La familia no es un terreno claro, no tiene el significado unívoco de la luz del día. Con el afán de acercarse a la normalidad, o quizá más bien a la funcionalidad (como toda institución moderna, la familia debe ser funcional), la familia tapa, tergiversa, esconde. La brecha entre lo real y lo aparente se agranda, la imagen de familia normal se refuerza, lo que refuerza a su vez la frustración ante la imposibilidad de alcanzar ese estándar, la determinación de mostrar que ese estándar es alcanzado, y así sucesivamente.
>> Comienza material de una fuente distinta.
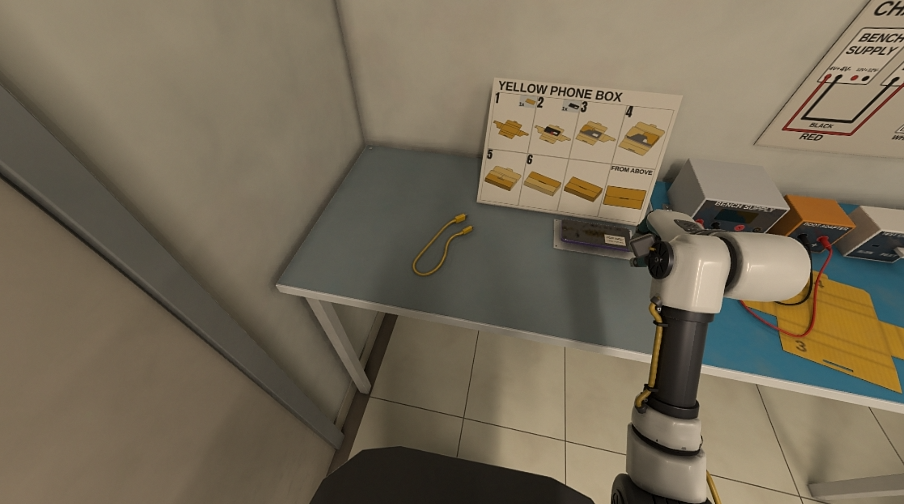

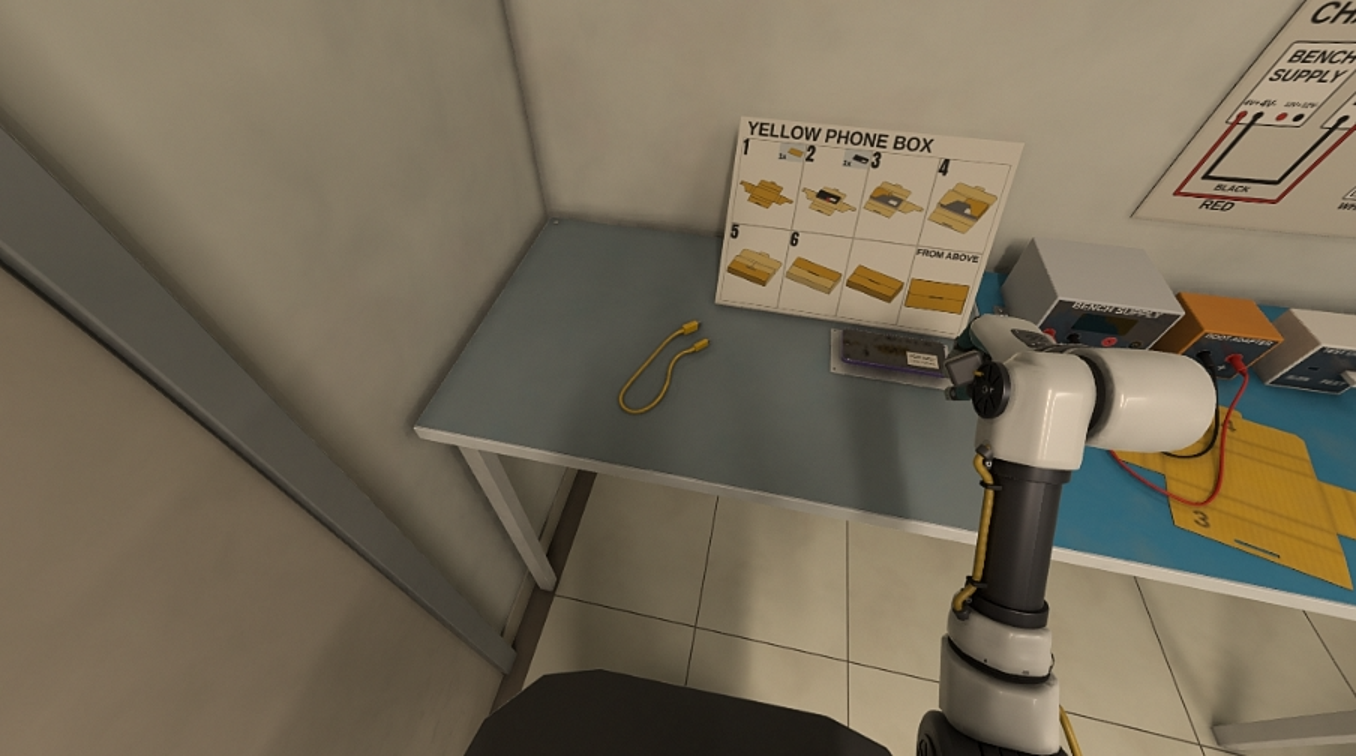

Lo oscuro, entonces, viene a incomodar y a generar miedo, o una cierta sospecha (lo desconocido siempre genera sospecha), pero también a ampliar el campo de lo posible. La frontera de la realidad se expande gracias a los elementos que están por fuera, pero no lo suficientemente fuera como para no molestar; elementos que insisten en rebotar contra el límite hasta atravesarlo, romperlo, obligarlo a expandirse. El discurso literario tiene la potencia de moverse de esta misma manera. Destapando el silencio, trayendo a la luz lo que quiere reservarse en el sótano, dejando que los monstruos caminen por la calle. Quizá sea ese el camino para rever el concepto que tenemos de monstruos, y todo lo monstruoso que hay dentro de todo aquello que consideramos normal.


Bibliografía

Davil, M.B. (2019). El sabor de la sangre. Córdoba: Nudista.

Jackson, R. (1986). Fantasy: The literature of subversion /Rosemary Jackson. London: Methuen.

Piglia, R. (1986). Crítica y ficción. Santa Fe, Argentina: Universidad Nacional del Litoral.